В новгородской гарнизонной тюрьме, куда Долгоруких перевели осенью 1739 года, их не пытали – не было ни должных инструментов, ни должных мастеров пыток, способных сравниться с заплечных дел умельцами в казематах Шлиссельбурга. Василий Лукич Долгорукий, боле всего опасавшийся, что их введут в комнату последнего слова, наподобие той, что была в королевской Бастилии, – будучи в своё время русским послом в Париже, он много был наслышан о сём страшном узилище, – и применят самую страшную последнюю пытку, даже успокоился, когда их разместили в обычной гарнизонной тюрьме, пропахшей кислыми щами и тухлой рыбой, поелику поварня размещалась тут же, в конце тюремного коридора. За дорогу от Шлиссельбурга до Новгорода Василий Лукич надышался бодрящим осенним воздухом, столь пользительным после гнилых колодезных миазмов каземата, размял свои затёкшие члены и потому даже тюремные щи похлебал с отменным удовольствием.

Старый гарнизонный солдат, стоявший караулом у его дверей, смотрел на него с явным сочувствием, и Василий Лукич, как опытный ловец человеческих душ, – а каждый дипломат ведь и есть ловец человеческих душ, – сочувствие то уловил и тотчас попросил у солдата щепотку табачку. Солдат безмолвно насыпал целую пригоршню отборного нежинского табачка и этой щедростью выразил боле, нежели пустыми словами.

Дело в том, что, хотя в Петербурге ещё не состоялось общее собрание Сената и генералитета, на коем по всей форме должны были решить судьбу Долгоруких, в гарнизонной новгородской тюрьме самыми неведомыми путями уже ведомо было, что судьба сих страдальцев императрицей Анной уже предрешена, и судьба та будет страшная. Ещё Василий Лукич мог прикидывать и рассчитывать, кто из больших вельмож мог бы сказать за него слово на большом государевом совете и какая из трёх иностранных держав, где он был послом – Франция, Дания или Польша, – могла бы вступиться за него, но в Новгороде, в народе уже наверное знали – привезли Долгоруких на лютую казнь.
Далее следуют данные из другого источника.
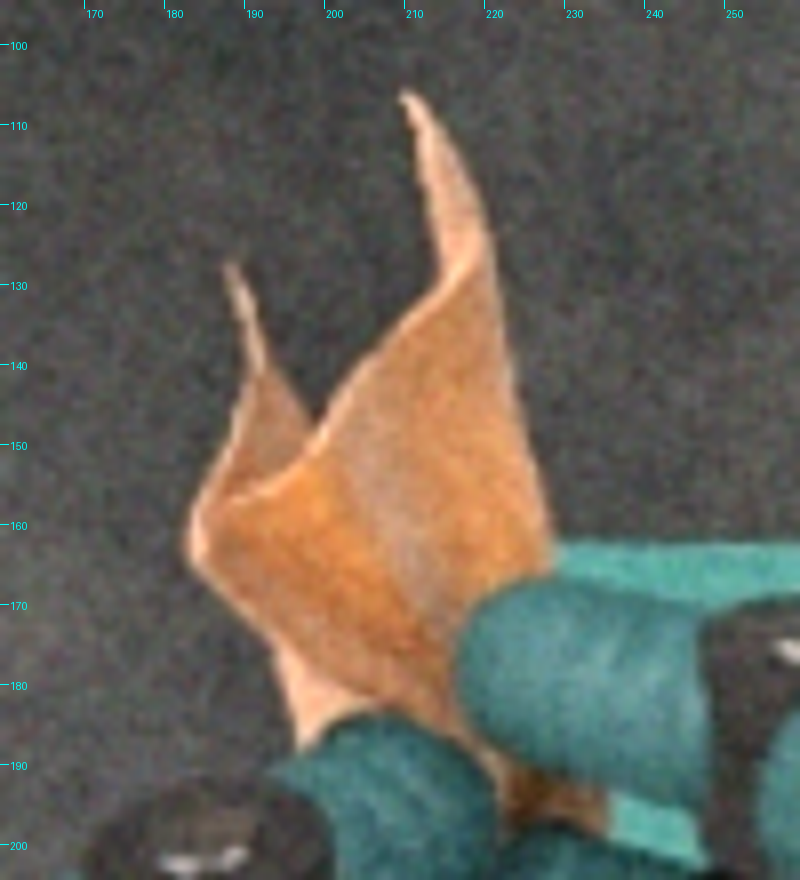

Приметы той готовящейся казни с каждым днём нарастали. В городскую тюрьму и из Шлиссельбурга и из Вологды свозили государевых ослушников. На болотистое поле, что тянется от Фёдорова ручья к Волхову, завезли брёвна и доски для эшафота, в город пригнали роту гвардейцев из Петербурга, к новгородскому воеводе зачастили столичные гонцы.

На тюремном дворе в Новгороде во время прогулок впервые встретились все осуждённые. Василий Лукич поразился, увидев князя Ивана – в тридцать два года и совсем седой. Иван Алексеевич ничему не удивлялся – ни прежней неугомонности дядюшки-дипломата, который и в тюремном рубище был полон веры и надежд – «Франция нам поможет, ты не знаешь кардинала Флери, это замечательный человек!» – успел-таки шепнуть старый интриган при входе в общий нужник; ни мертвенной бледности Сергея и Ивана Григорьевичей.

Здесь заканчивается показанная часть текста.